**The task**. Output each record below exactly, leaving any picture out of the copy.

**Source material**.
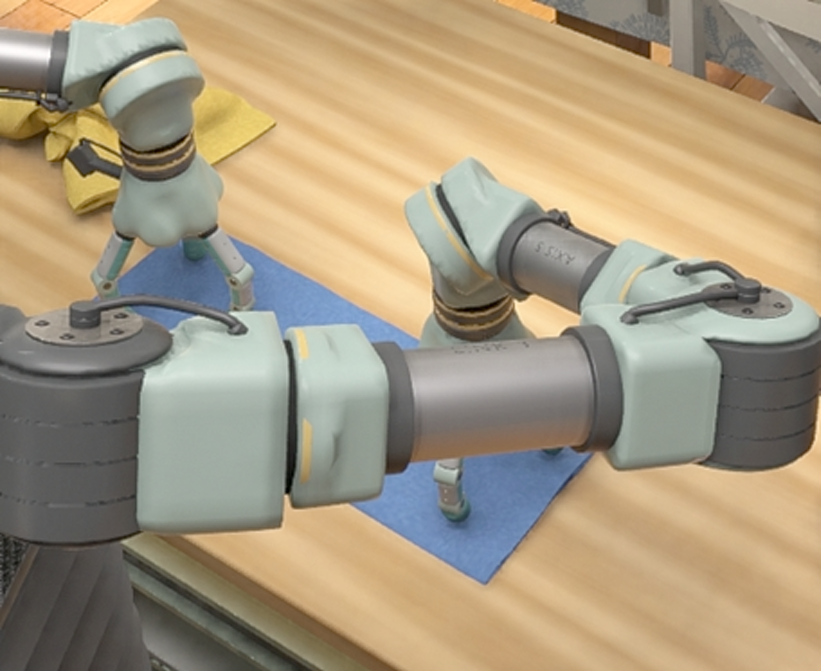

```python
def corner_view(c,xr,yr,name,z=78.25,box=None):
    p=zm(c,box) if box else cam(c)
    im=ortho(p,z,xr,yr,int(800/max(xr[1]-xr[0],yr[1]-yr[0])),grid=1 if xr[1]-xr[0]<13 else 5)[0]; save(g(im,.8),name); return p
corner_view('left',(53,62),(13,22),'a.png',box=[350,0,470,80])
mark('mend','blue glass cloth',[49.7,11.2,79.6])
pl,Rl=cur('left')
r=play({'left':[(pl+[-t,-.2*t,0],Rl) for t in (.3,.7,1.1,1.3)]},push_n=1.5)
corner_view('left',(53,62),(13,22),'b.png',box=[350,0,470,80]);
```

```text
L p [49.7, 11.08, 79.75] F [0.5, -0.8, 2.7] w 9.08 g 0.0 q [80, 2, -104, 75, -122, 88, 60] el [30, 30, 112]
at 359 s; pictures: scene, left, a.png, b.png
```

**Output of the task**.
```python
def corner_view(c,xr,yr,name,z=78.25,box=None):
    p=zm(c,box) if box else cam(c)
    im=ortho(p,z,xr,yr,int(800/max(xr[1]-xr[0],yr[1]-yr[0])),grid=1 if xr[1]-xr[0]<13 else 5)[0]; save(g(im,.8),name); return p
corner_view('left',(53,62),(13,22),'a.png',box=[350,0,470,80])
mark('mend','blue glass cloth',[49.7,11.2,79.6])
pl,Rl=cur('left')
r=play({'left':[(pl+[-t,-.2*t,0],Rl) for t in (.3,.7,1.1,1.3)]},push_n=1.5)
corner_view('left',(53,62),(13,22),'b.png',box=[350,0,470,80]);
```

```text
L p [49.7, 11.08, 79.75] F [0.5, -0.8, 2.7] w 9.08 g 0.0 q [80, 2, -104, 75, -122, 88, 60] el [30, 30, 112]
at 359 s; pictures: scene, left, a.png, b.png
```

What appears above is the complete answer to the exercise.